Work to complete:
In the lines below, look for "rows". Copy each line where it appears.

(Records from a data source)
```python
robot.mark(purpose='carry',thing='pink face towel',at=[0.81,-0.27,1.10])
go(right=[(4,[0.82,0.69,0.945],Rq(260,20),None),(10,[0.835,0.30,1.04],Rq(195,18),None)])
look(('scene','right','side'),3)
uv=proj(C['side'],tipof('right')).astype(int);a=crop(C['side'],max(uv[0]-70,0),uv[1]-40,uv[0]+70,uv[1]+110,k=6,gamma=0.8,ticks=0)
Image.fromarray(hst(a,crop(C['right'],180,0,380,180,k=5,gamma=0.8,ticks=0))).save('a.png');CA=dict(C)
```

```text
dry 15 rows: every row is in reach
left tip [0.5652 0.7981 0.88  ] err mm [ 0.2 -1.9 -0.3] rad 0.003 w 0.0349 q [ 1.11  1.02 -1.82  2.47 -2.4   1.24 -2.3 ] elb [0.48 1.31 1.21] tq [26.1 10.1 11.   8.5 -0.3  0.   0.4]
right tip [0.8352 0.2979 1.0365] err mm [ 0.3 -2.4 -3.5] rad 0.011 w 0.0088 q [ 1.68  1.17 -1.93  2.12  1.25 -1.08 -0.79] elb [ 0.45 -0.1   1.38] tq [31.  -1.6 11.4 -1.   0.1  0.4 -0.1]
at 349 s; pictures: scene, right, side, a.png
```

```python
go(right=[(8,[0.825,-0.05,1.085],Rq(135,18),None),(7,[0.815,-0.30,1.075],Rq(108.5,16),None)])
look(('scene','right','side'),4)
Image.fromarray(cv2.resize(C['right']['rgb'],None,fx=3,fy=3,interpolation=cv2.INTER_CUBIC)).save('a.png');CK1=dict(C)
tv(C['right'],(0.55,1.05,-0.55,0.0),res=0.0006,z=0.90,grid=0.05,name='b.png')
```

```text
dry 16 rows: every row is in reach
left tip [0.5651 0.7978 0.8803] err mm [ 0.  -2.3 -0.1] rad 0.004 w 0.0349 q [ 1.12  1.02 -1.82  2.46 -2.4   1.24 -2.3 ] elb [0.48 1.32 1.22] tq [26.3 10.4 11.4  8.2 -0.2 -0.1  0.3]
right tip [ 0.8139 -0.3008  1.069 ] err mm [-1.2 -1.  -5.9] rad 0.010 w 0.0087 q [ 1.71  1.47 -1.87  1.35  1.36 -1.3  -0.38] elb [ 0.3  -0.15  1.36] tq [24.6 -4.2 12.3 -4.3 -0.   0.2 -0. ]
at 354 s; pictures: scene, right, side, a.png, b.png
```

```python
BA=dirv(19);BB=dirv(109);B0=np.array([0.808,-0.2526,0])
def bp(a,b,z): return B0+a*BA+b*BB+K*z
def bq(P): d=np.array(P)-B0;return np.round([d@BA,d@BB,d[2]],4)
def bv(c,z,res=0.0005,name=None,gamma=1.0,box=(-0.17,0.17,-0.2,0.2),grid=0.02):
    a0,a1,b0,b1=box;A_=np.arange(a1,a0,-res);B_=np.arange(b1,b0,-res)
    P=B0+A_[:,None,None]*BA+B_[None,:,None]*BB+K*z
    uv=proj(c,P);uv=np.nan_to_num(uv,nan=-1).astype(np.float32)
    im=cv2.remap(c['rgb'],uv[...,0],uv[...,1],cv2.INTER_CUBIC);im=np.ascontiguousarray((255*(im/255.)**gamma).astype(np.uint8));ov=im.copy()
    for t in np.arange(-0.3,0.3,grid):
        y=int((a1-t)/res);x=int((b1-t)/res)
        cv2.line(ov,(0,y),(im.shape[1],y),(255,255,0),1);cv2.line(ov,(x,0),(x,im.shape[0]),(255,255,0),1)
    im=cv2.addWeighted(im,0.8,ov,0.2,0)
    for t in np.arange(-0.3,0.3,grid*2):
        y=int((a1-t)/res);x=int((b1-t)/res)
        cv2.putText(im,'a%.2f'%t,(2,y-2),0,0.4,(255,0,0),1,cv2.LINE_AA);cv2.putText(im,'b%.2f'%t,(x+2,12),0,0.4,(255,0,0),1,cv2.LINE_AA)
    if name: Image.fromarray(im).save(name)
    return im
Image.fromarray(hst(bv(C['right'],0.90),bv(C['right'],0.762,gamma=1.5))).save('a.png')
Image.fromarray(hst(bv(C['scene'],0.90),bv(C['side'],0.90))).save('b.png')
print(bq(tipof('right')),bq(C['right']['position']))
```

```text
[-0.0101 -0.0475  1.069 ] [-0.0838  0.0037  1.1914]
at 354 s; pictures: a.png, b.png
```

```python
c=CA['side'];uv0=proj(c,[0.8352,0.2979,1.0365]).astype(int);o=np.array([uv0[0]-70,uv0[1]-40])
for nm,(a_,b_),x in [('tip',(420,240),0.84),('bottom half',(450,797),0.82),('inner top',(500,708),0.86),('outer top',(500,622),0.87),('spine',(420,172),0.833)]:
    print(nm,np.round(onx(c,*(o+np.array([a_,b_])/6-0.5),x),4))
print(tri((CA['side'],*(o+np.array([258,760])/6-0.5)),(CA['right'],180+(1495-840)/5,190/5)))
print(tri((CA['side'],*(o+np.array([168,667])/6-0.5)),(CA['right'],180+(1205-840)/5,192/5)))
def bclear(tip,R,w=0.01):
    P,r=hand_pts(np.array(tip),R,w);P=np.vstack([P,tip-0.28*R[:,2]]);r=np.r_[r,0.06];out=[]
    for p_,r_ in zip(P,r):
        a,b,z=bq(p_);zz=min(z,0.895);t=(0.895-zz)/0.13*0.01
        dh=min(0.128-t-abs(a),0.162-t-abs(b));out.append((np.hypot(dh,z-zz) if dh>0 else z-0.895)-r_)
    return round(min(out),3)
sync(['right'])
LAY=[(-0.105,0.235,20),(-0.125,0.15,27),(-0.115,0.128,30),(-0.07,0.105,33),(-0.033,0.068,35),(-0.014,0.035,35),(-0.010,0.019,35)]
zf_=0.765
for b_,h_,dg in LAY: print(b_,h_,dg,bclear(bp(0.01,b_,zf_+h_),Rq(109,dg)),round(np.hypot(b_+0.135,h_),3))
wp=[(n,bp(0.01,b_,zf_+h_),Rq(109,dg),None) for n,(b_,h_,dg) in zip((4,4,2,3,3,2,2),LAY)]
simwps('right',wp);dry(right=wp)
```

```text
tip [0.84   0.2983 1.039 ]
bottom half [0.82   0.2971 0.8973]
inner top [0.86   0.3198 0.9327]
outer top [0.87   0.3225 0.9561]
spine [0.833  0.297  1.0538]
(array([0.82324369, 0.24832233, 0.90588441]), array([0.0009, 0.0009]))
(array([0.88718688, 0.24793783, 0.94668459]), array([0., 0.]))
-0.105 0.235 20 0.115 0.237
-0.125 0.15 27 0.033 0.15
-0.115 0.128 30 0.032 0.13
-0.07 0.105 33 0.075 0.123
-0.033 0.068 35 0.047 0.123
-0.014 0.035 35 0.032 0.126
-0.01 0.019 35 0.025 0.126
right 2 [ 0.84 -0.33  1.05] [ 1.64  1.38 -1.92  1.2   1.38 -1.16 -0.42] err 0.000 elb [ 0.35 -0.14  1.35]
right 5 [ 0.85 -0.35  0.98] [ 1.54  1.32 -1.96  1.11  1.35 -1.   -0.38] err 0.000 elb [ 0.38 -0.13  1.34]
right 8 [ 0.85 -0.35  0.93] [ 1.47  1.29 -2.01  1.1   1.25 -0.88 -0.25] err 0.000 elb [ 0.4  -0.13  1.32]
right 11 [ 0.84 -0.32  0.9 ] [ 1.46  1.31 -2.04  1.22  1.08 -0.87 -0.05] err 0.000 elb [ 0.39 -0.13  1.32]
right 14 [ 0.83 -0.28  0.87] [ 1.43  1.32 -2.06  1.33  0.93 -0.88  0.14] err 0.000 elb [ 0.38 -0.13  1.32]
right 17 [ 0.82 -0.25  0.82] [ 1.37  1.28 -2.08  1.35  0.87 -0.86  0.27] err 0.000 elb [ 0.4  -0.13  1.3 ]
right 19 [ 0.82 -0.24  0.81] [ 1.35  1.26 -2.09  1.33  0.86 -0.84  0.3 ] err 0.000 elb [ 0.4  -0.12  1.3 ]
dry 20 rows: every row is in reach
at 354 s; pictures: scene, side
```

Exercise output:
dry 15 rows: every row is in reach
dry 16 rows: every row is in reach
dry 20 rows: every row is in reach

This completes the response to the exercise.